Preparation of Sentiment tagged Parallel Corpus and Testing its effect
on Machine Translation
- URL: http://arxiv.org/abs/2007.14074v1
- Date: Tue, 28 Jul 2020 09:04:47 GMT
- Title: Preparation of Sentiment tagged Parallel Corpus and Testing its effect
on Machine Translation
- Authors: Sainik Kumar Mahata, Amrita Chandra, Dipankar Das, Sivaji
Bandyopadhyay
- Abstract summary: The paper discusses the preparation of the same sentiment tagged English-Bengali parallel corpus.
The output of the translation model has been compared with a base-line translation model using automated metrics such as BLEU and TER.
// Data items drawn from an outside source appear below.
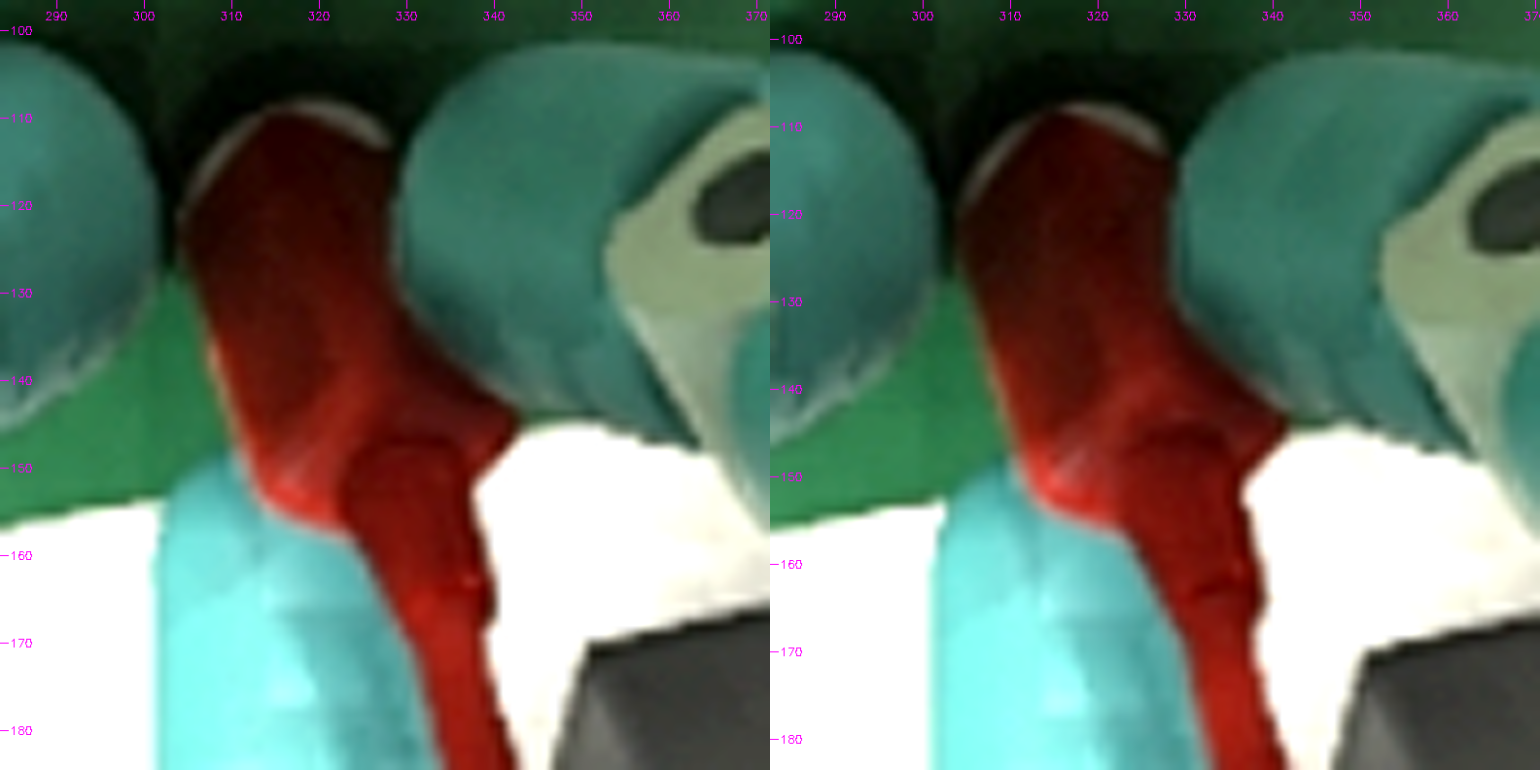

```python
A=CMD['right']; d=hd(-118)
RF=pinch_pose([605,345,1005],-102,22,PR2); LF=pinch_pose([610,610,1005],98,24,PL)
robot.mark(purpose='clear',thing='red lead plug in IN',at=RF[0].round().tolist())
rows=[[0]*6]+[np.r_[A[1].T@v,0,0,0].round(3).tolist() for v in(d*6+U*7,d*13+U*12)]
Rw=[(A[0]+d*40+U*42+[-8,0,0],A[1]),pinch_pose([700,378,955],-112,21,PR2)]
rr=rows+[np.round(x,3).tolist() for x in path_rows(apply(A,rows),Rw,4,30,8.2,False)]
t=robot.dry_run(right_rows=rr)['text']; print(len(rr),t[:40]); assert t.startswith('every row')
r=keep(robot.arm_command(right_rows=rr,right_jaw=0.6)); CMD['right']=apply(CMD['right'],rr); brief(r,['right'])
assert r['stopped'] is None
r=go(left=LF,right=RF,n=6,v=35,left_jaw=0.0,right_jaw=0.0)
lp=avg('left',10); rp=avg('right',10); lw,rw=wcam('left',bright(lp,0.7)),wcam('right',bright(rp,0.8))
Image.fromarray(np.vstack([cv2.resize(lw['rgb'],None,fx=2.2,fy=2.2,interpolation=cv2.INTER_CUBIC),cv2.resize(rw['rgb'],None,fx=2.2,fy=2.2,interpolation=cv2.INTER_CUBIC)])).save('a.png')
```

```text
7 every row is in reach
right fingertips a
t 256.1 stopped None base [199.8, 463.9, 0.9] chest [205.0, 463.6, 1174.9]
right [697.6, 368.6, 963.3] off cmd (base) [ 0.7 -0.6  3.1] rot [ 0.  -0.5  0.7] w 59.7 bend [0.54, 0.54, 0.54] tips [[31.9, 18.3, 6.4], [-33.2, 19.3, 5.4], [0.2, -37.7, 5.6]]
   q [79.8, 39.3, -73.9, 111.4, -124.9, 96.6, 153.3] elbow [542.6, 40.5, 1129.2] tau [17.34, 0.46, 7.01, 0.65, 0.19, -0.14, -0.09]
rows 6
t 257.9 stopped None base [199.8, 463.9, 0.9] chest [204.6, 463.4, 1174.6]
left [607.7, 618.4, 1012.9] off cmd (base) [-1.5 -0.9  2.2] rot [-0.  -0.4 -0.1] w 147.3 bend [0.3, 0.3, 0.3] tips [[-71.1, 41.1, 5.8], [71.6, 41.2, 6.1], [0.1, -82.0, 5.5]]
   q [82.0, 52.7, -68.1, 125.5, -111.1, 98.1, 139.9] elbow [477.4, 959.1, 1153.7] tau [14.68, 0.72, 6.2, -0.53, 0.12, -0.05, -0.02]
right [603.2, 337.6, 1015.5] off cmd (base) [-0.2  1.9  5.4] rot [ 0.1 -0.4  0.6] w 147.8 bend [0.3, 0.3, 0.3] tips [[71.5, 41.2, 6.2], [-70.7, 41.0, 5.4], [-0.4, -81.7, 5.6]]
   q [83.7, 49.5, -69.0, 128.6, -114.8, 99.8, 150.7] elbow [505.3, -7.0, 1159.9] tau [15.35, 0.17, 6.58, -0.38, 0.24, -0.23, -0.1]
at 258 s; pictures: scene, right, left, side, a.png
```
- Score: 12.447116722795899
- License: http://arxiv.org/licenses/nonexclusive-distrib/1.0/
- Abstract: In the current work, we explore the enrichment in the machine translation
output when the training parallel corpus is augmented with the introduction of
sentiment analysis. The paper discusses the preparation of the same sentiment
tagged English-Bengali parallel corpus. The preparation of raw parallel corpus,
sentiment analysis of the sentences and the training of a Character Based
Neural Machine Translation model using the same has been discussed extensively
in this paper. The output of the translation model has been compared with a
base-line translation model using automated metrics such as BLEU and TER as
well as manually.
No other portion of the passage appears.